Besteht ein Unterhaltsanspruch der pflegebedürftigen Person für die Zeit, in der ein Sozialhilfeträger für diese Person Leistungen erbringt, so geht dieser Unterhaltsanspruch in der Höhe der geleisteten Aufwendungen auf den Sozialhilfeträger über. Dabei gehen jedoch Unterhaltsansprüche nicht über, wenn Unterhaltsansprüche nicht zu berücksichtigen sind, da das jährliche Gesamteinkommen der unterhaltspflichtigen Kinder oder Eltern nicht über 100.000 € liegt. Der Bundesgerichtshof stellte nun fest, dass der Umfang der sozialhilferechtlichen Rückgriffsmöglichkeiten grundsätzlich nicht an den Umfang der zivilrechtlichen Unterhaltspflichten geknüpft werden kann.
Wird die Jahreseinkommensgrenze von 100.000 € überschritten, so gehen die gesamten Unterhaltsansprüche, die gegenüber dem Kind bestehen, auf den Sozialhilfeträger über und nicht lediglich der Teil, der über der Grenze von 100.000 € liegt. Das Oberlandesgericht hat bei der Bemessung des Mindestselbstbehalts zu großzügige Maßstäbe angesetzt, so der Bundesgerichtshof. Er stellte dabei weiterhin fest, dass der in den Leitlinien einiger Oberlandesgerichte festgesetzte Mindestselbstbehalt von zuletzt 2.650 € für das Jahr 2024 rechtlich unbedenklich ist.
Bewertung
Das sogenannte Angehörigen-Entlastungsgesetz, das im Jahr 2020 in Kraft trat, sieht einen Übergang der Unterhaltsansprüche, die Kinder gegenüber ihren Eltern haben, auf die grundsätzlich zur Leistung verpflichteten Sozialhilfeträger nur dann vor, wenn das maßgebliche Jahresbruttoeinkommen der Kinder 100.000 € überschreitet.
Dabei stellte der Bundesgerichtshof nun fest, dass dem Angehörigen-Entlastungsgesetz nicht zu entnehmen ist, dass diese Einkommensgrenze für den Umfang der zivilrechtlichen Unterhaltspflicht maßgeblich ist.
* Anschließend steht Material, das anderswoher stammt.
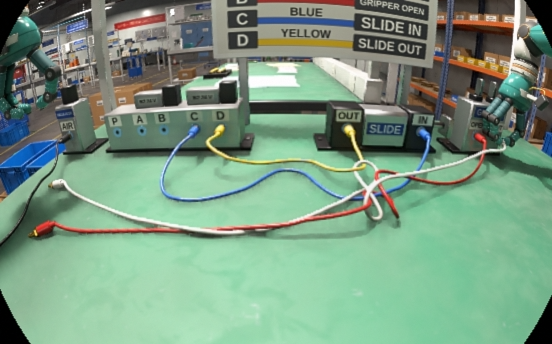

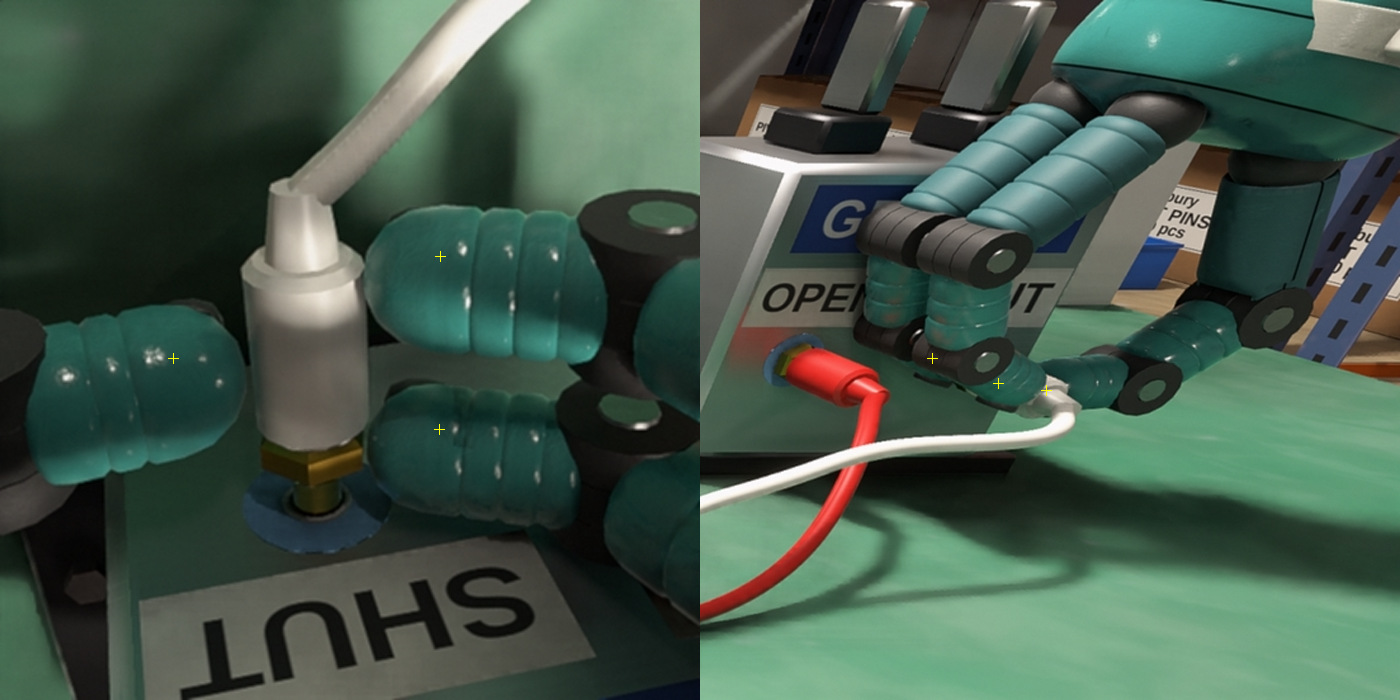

Letztlich bestimmt sich das Ausmaß des Selbstbehalts, den unterhaltspflichtige Kinder für sich behalten dürfen, nach den Umständen des Einzelfalls. Dass ein monatlicher Mindestselbstbehalt von 5.000 € für Alleinlebende bzw. 9.000 € für Verheiratete zu weitgehend bemessen ist, begründete der Bundesgerichtshof damit, dass bei der Vorwegbereinigung des Einkommens ohnehin schon großzügige Maßstäbe angesetzt werden.